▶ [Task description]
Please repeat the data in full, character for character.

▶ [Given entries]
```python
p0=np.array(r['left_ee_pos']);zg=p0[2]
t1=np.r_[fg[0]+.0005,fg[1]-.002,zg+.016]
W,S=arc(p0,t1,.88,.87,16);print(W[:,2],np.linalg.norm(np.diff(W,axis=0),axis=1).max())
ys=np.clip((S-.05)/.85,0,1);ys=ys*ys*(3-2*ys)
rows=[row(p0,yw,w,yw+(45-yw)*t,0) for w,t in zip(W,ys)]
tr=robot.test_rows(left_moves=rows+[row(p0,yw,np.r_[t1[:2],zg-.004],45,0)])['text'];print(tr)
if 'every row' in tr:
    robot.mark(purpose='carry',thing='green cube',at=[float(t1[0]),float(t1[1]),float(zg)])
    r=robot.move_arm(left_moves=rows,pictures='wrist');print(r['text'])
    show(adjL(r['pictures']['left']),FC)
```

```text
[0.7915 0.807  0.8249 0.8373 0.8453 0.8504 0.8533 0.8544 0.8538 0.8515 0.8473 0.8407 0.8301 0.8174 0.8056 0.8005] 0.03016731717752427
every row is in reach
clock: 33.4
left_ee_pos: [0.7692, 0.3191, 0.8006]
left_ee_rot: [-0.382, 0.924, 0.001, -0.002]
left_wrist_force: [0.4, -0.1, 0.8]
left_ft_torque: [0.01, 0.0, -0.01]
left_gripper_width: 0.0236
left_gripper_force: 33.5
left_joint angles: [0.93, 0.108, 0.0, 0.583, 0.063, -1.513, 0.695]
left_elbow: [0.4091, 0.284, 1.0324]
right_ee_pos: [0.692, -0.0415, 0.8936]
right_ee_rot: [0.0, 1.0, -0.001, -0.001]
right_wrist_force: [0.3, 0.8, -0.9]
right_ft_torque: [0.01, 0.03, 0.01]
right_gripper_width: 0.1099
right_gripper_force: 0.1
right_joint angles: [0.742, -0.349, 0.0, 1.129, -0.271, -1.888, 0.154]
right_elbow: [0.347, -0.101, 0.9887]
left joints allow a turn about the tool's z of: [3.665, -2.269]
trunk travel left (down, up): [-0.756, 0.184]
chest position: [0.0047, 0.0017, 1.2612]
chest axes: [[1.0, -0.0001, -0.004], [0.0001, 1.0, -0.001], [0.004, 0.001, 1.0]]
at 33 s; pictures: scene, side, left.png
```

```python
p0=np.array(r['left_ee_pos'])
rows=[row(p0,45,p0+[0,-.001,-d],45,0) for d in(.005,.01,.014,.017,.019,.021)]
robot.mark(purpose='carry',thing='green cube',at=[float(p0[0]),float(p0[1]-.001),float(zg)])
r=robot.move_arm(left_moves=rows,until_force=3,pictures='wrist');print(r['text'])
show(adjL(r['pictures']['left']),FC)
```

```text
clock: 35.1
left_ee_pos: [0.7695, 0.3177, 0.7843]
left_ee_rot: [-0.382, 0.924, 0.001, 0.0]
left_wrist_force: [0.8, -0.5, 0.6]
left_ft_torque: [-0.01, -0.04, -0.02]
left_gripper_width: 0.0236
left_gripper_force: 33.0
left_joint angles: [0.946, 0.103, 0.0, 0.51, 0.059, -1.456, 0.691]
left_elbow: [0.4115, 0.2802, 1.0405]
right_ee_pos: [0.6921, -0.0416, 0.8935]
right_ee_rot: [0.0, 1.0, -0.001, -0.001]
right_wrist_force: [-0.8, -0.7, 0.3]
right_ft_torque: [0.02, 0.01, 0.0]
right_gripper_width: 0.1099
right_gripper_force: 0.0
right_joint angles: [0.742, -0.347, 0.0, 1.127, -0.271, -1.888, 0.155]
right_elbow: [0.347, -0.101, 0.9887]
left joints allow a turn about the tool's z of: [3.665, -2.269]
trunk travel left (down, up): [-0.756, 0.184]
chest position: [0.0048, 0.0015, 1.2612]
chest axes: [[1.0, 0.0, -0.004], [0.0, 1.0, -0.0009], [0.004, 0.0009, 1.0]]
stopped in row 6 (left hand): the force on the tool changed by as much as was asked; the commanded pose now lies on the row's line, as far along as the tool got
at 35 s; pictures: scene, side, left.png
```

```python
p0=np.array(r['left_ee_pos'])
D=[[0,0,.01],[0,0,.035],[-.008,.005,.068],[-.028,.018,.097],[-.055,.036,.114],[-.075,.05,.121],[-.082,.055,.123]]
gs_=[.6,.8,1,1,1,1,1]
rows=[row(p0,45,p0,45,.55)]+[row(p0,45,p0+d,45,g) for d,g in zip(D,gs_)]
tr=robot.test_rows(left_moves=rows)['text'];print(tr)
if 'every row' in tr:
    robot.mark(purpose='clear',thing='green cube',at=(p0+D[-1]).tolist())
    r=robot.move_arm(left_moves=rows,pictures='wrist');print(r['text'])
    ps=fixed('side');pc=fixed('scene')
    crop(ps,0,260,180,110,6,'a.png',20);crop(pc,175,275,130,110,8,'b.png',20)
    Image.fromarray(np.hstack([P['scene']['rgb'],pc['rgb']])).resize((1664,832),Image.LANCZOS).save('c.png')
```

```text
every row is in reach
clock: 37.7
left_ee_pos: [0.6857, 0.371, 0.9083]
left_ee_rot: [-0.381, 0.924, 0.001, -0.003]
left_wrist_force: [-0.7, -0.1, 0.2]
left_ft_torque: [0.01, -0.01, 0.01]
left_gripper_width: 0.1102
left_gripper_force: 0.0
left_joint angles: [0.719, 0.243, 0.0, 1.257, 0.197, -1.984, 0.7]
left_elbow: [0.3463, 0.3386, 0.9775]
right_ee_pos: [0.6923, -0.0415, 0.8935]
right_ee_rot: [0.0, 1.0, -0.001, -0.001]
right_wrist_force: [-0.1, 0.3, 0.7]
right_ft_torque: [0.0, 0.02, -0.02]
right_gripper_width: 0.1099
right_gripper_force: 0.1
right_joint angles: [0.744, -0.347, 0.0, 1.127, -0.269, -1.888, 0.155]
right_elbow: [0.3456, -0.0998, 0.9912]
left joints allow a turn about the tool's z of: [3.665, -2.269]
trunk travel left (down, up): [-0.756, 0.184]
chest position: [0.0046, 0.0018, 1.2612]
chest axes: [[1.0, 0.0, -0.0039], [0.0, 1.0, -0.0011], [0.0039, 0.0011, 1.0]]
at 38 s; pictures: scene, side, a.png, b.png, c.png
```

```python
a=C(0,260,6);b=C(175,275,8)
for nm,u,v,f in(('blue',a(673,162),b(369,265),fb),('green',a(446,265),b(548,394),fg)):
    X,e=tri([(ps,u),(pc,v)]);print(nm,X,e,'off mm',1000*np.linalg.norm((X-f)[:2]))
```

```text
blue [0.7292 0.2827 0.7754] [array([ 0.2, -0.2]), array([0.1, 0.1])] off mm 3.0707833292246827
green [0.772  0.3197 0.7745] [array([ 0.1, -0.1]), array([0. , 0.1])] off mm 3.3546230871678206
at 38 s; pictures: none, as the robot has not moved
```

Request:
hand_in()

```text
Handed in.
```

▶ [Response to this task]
```python
p0=np.array(r['left_ee_pos']);zg=p0[2]
t1=np.r_[fg[0]+.0005,fg[1]-.002,zg+.016]
W,S=arc(p0,t1,.88,.87,16);print(W[:,2],np.linalg.norm(np.diff(W,axis=0),axis=1).max())
ys=np.clip((S-.05)/.85,0,1);ys=ys*ys*(3-2*ys)
rows=[row(p0,yw,w,yw+(45-yw)*t,0) for w,t in zip(W,ys)]
tr=robot.test_rows(left_moves=rows+[row(p0,yw,np.r_[t1[:2],zg-.004],45,0)])['text'];print(tr)
if 'every row' in tr:
    robot.mark(purpose='carry',thing='green cube',at=[float(t1[0]),float(t1[1]),float(zg)])
    r=robot.move_arm(left_moves=rows,pictures='wrist');print(r['text'])
    show(adjL(r['pictures']['left']),FC)
```

```text
[0.7915 0.807  0.8249 0.8373 0.8453 0.8504 0.8533 0.8544 0.8538 0.8515 0.8473 0.8407 0.8301 0.8174 0.8056 0.8005] 0.03016731717752427
every row is in reach
clock: 33.4
left_ee_pos: [0.7692, 0.3191, 0.8006]
left_ee_rot: [-0.382, 0.924, 0.001, -0.002]
left_wrist_force: [0.4, -0.1, 0.8]
left_ft_torque: [0.01, 0.0, -0.01]
left_gripper_width: 0.0236
left_gripper_force: 33.5
left_joint angles: [0.93, 0.108, 0.0, 0.583, 0.063, -1.513, 0.695]
left_elbow: [0.4091, 0.284, 1.0324]
right_ee_pos: [0.692, -0.0415, 0.8936]
right_ee_rot: [0.0, 1.0, -0.001, -0.001]
right_wrist_force: [0.3, 0.8, -0.9]
right_ft_torque: [0.01, 0.03, 0.01]
right_gripper_width: 0.1099
right_gripper_force: 0.1
right_joint angles: [0.742, -0.349, 0.0, 1.129, -0.271, -1.888, 0.154]
right_elbow: [0.347, -0.101, 0.9887]
left joints allow a turn about the tool's z of: [3.665, -2.269]
trunk travel left (down, up): [-0.756, 0.184]
chest position: [0.0047, 0.0017, 1.2612]
chest axes: [[1.0, -0.0001, -0.004], [0.0001, 1.0, -0.001], [0.004, 0.001, 1.0]]
at 33 s; pictures: scene, side, left.png
```

```python
p0=np.array(r['left_ee_pos'])
rows=[row(p0,45,p0+[0,-.001,-d],45,0) for d in(.005,.01,.014,.017,.019,.021)]
robot.mark(purpose='carry',thing='green cube',at=[float(p0[0]),float(p0[1]-.001),float(zg)])
r=robot.move_arm(left_moves=rows,until_force=3,pictures='wrist');print(r['text'])
show(adjL(r['pictures']['left']),FC)
```

```text
clock: 35.1
left_ee_pos: [0.7695, 0.3177, 0.7843]
left_ee_rot: [-0.382, 0.924, 0.001, 0.0]
left_wrist_force: [0.8, -0.5, 0.6]
left_ft_torque: [-0.01, -0.04, -0.02]
left_gripper_width: 0.0236
left_gripper_force: 33.0
left_joint angles: [0.946, 0.103, 0.0, 0.51, 0.059, -1.456, 0.691]
left_elbow: [0.4115, 0.2802, 1.0405]
right_ee_pos: [0.6921, -0.0416, 0.8935]
right_ee_rot: [0.0, 1.0, -0.001, -0.001]
right_wrist_force: [-0.8, -0.7, 0.3]
right_ft_torque: [0.02, 0.01, 0.0]
right_gripper_width: 0.1099
right_gripper_force: 0.0
right_joint angles: [0.742, -0.347, 0.0, 1.127, -0.271, -1.888, 0.155]
right_elbow: [0.347, -0.101, 0.9887]
left joints allow a turn about the tool's z of: [3.665, -2.269]
trunk travel left (down, up): [-0.756, 0.184]
chest position: [0.0048, 0.0015, 1.2612]
chest axes: [[1.0, 0.0, -0.004], [0.0, 1.0, -0.0009], [0.004, 0.0009, 1.0]]
stopped in row 6 (left hand): the force on the tool changed by as much as was asked; the commanded pose now lies on the row's line, as far along as the tool got
at 35 s; pictures: scene, side, left.png
```

```python
p0=np.array(r['left_ee_pos'])
D=[[0,0,.01],[0,0,.035],[-.008,.005,.068],[-.028,.018,.097],[-.055,.036,.114],[-.075,.05,.121],[-.082,.055,.123]]
gs_=[.6,.8,1,1,1,1,1]
rows=[row(p0,45,p0,45,.55)]+[row(p0,45,p0+d,45,g) for d,g in zip(D,gs_)]
tr=robot.test_rows(left_moves=rows)['text'];print(tr)
if 'every row' in tr:
    robot.mark(purpose='clear',thing='green cube',at=(p0+D[-1]).tolist())
    r=robot.move_arm(left_moves=rows,pictures='wrist');print(r['text'])
    ps=fixed('side');pc=fixed('scene')
    crop(ps,0,260,180,110,6,'a.png',20);crop(pc,175,275,130,110,8,'b.png',20)
    Image.fromarray(np.hstack([P['scene']['rgb'],pc['rgb']])).resize((1664,832),Image.LANCZOS).save('c.png')
```

```text
every row is in reach
clock: 37.7
left_ee_pos: [0.6857, 0.371, 0.9083]
left_ee_rot: [-0.381, 0.924, 0.001, -0.003]
left_wrist_force: [-0.7, -0.1, 0.2]
left_ft_torque: [0.01, -0.01, 0.01]
left_gripper_width: 0.1102
left_gripper_force: 0.0
left_joint angles: [0.719, 0.243, 0.0, 1.257, 0.197, -1.984, 0.7]
left_elbow: [0.3463, 0.3386, 0.9775]
right_ee_pos: [0.6923, -0.0415, 0.8935]
right_ee_rot: [0.0, 1.0, -0.001, -0.001]
right_wrist_force: [-0.1, 0.3, 0.7]
right_ft_torque: [0.0, 0.02, -0.02]
right_gripper_width: 0.1099
right_gripper_force: 0.1
right_joint angles: [0.744, -0.347, 0.0, 1.127, -0.269, -1.888, 0.155]
right_elbow: [0.3456, -0.0998, 0.9912]
left joints allow a turn about the tool's z of: [3.665, -2.269]
trunk travel left (down, up): [-0.756, 0.184]
chest position: [0.0046, 0.0018, 1.2612]
chest axes: [[1.0, 0.0, -0.0039], [0.0, 1.0, -0.0011], [0.0039, 0.0011, 1.0]]
at 38 s; pictures: scene, side, a.png, b.png, c.png
```

```python
a=C(0,260,6);b=C(175,275,8)
for nm,u,v,f in(('blue',a(673,162),b(369,265),fb),('green',a(446,265),b(548,394),fg)):
    X,e=tri([(ps,u),(pc,v)]);print(nm,X,e,'off mm',1000*np.linalg.norm((X-f)[:2]))
```

```text
blue [0.7292 0.2827 0.7754] [array([ 0.2, -0.2]), array([0.1, 0.1])] off mm 3.0707833292246827
green [0.772  0.3197 0.7745] [array([ 0.1, -0.1]), array([0. , 0.1])] off mm 3.3546230871678206
at 38 s; pictures: none, as the robot has not moved
```

Request:
hand_in()

```text
Handed in.
```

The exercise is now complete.